Ibu berteriak kesakitan dan berkali-kali memohon Ayah untuk berhenti. Sekujur tubuhnya dipenuhi luka-luka lebam. Di belakang itu semua, nampak Fleda yang sedang menangis kencang.

"A ... Ayah ... Ibu .... T--tolong berhenti ...." Lagi-lagi, aku tidak bisa berbuat apapun, selain berdiri ketakutan melihat Ibu yang dipukuli. Semakin lama, semakin kencang juga teriakan Ibu. Tanpa kusadari, air garam telah membanjiri mataku.

Keluarga harmonis yang sangat kucintai selama puluhan tahun hancur begitu saja. Aku bahkan tidak tahu apa yang membuat Ayah murka hingga tega memukuli Ibu. Bagaimana caranya aku dapat menyelamatkan keluargaku? Pemikiran seperti itu memenuhi kepalaku. Aku sadar bahwa aku harus melakukan sesuatu.

... Ah, peduli setan.

Grep!

"Sudah, Ayah! Hentikan ... tolong hentikan ini semua!" Dengan sedikit keberanian, aku mendekap Ayah untuk membuatnya berhenti memukuli Ibu. Suaraku bercampur dengan dahak dan liur. Meski begitu, rasa sayangku kepada keluargaku benar-benar tulus. Aku tidak ingin keluargaku berakhir dengan cara seperti ini!

"DIAM KAU!"

BUK!

"Kuhuk!" Entah sengaja atau tidak, Ayah memukul perutku dengan keras. Saking kerasnya, aku sampai tersungkur ke tanah berkat pukulannya itu. Perutku sangat sakit dan mual. Segera saat itu juga, aku memuntahkan sisa-sisa makanan yang berada di dalam perutku. Di dalamnya juga tercampur darah kental, membuatnya berwarna sedikit kemerahan.

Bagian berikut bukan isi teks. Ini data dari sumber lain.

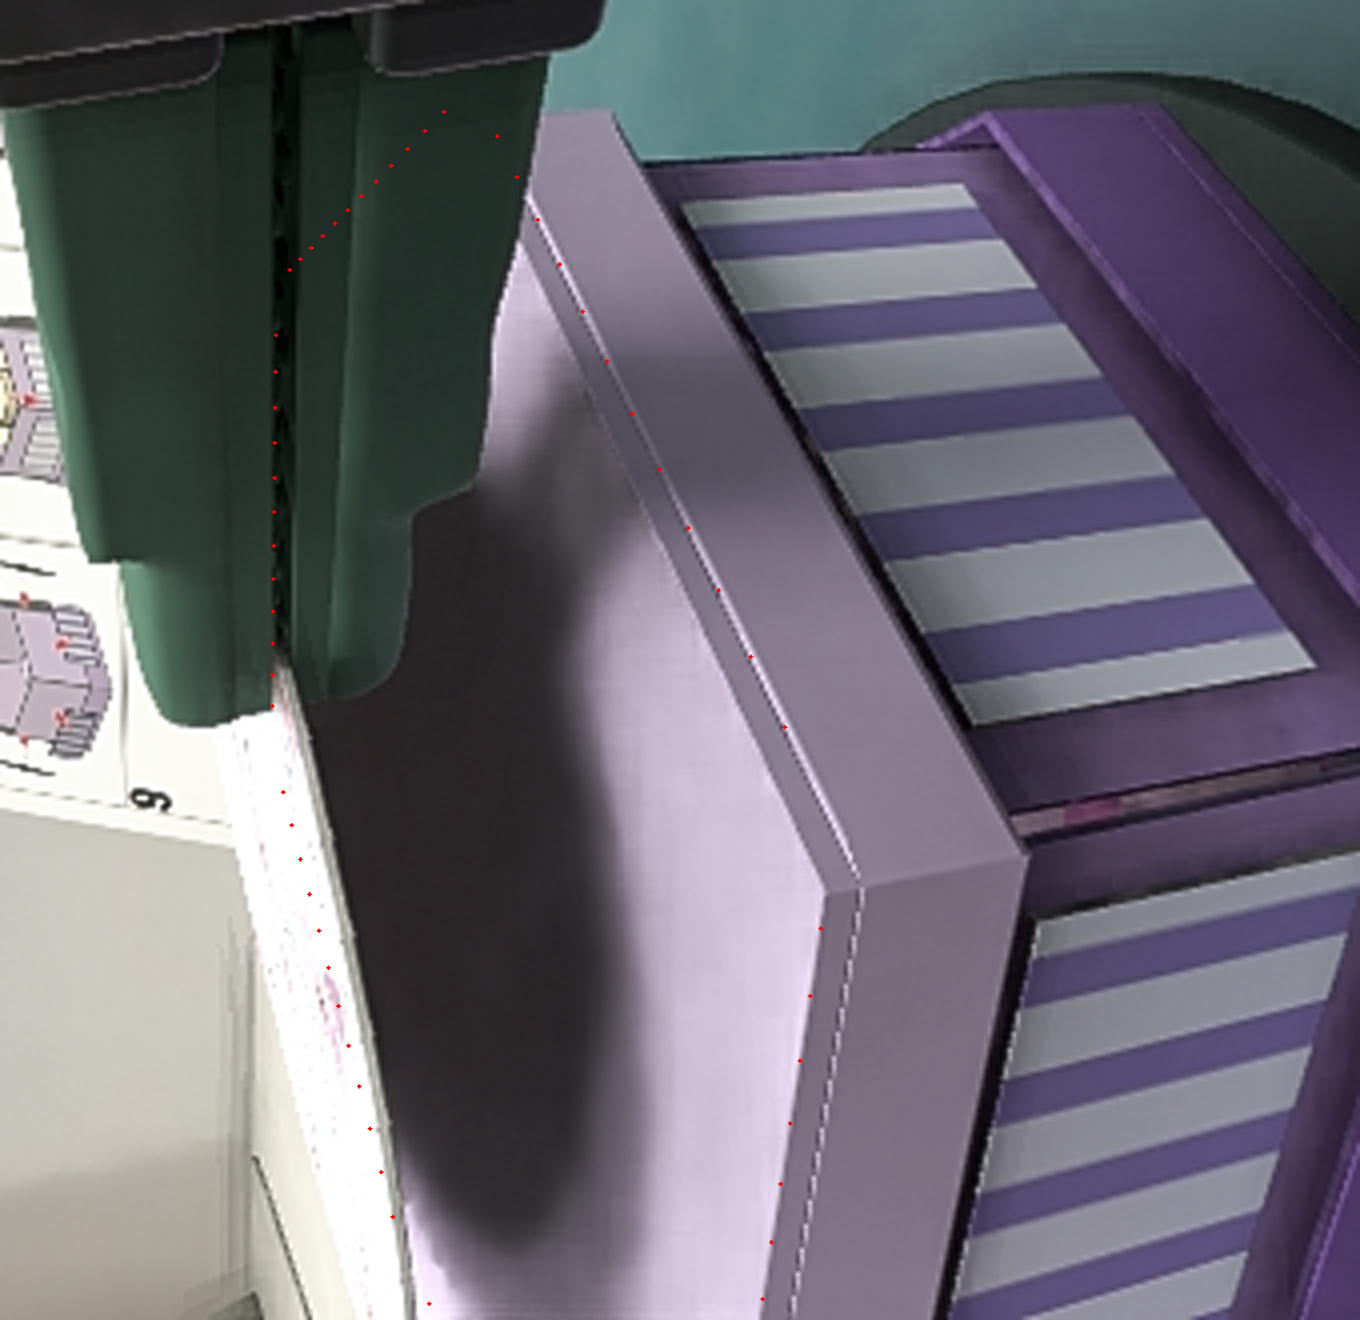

Aku tidak tahu apa yang ada dalam pikiran Ayah saat itu. Perlahan-lahan, kesadaranku menghilang setelah kepalaku dilanda pusing yang hebat. Aku sudah pasrah dan tidak peduli lagi dengan apapun yang terjadi setelah itu. Lebih baik aku tutup mataku rapat-rapat agar tidak melihat Ayah yang seperti itu lagi.